ERP = P * (Loss + Gain)

ERP = 50 * (-5 -4 +7)

ERP = 50 * (-2)

Since we have a -2 db loss, the answer must be below 50 watts. There is only one answer so, pick 31.5 watts.

If you're a glutton for punishment, this is the actual math:

To calculate the total power transmitted by the antenna we need to convert the feedline loss, duplexer and circulator loss, and antenna gain from decibels to linear scale using the formula \(10^{(dB/10)}\), which gives us \(10^{(-5/10)} = 0.316\), \(10^{(-4/10)} = 0.398\), and \(10^{(7/10)} = 5.01\) respectively.

Not as tough as it looks - on a TI-30Xa calculator (allowed at almost any exam because it's non-programmable), follow these steps, using the first equation, \(10^{(-5/10)}\) as an example:

1. Press the [5] button.
2. Press the [(+-)] button to make that \(5\) a negative.
3. Press the [÷] button.
4. Press the [1] and [0] buttons to enter the number \(10\).
5. Press the [=] button to calculate the result of \(-5/10\).
6. Press the [2nd] button to access the secondary functions.
7. Press the [LOG] button to calculate \(10^{x}\), where \(x\) is the result of \(-5/10\).

The result should be displayed as \(0.316227766\).

Handle the other two equations the same way.

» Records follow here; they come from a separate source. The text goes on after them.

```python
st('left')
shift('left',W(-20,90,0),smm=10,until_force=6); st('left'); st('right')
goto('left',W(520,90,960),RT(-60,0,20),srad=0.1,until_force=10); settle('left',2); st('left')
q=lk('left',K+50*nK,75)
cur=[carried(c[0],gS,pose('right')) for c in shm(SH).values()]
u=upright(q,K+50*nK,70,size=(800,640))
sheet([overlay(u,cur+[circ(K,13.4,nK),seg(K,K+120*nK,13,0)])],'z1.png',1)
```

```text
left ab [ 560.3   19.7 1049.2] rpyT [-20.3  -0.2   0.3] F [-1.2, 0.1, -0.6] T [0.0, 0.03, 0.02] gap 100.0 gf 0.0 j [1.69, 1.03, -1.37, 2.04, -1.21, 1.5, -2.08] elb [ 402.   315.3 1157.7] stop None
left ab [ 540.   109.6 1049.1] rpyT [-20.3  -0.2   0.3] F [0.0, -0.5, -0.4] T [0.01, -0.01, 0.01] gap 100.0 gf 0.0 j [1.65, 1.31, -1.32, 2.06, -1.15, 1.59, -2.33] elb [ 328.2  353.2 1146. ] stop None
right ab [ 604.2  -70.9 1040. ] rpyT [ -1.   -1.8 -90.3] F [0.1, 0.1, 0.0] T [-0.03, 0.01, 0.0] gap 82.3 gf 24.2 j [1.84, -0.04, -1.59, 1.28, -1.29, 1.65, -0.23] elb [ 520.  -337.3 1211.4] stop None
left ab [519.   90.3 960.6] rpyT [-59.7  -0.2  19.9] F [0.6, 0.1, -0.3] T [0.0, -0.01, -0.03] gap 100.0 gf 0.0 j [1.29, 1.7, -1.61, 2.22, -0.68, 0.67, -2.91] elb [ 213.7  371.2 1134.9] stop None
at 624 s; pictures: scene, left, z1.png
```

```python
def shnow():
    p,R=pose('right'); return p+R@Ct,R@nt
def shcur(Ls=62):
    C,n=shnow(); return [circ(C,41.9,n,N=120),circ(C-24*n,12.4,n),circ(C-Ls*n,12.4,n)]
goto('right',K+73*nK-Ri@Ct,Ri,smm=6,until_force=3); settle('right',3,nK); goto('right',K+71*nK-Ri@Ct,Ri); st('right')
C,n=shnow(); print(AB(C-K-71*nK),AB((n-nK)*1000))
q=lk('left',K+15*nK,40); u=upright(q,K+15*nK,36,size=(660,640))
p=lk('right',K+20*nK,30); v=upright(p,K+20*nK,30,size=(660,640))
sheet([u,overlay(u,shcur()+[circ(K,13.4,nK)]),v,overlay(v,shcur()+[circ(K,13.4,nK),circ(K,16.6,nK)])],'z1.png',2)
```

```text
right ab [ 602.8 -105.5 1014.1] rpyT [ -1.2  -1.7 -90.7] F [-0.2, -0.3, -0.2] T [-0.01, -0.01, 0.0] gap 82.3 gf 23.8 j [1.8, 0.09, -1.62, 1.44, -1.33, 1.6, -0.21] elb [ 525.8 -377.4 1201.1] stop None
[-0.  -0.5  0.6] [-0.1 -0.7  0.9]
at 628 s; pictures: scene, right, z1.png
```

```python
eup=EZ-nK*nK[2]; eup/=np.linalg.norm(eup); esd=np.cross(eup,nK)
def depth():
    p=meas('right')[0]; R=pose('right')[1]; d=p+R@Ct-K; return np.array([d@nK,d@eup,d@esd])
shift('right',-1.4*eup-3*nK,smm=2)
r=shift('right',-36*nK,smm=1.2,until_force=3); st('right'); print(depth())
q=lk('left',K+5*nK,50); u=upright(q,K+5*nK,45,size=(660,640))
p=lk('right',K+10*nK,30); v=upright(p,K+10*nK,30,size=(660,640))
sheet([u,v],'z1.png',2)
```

Then, we can calculate the total power transmitted to the antenna by multiplying the transmitter power output by the feedline loss and duplexer and circulator loss, which gives us \(50 × 0.316 × 0.398 = 6.3\) watts. Finally, we can calculate the ERP by multiplying the total power transmitted by the antenna by the antenna gain, which gives us \(6.3 × 5.01 = 31.56\) watts.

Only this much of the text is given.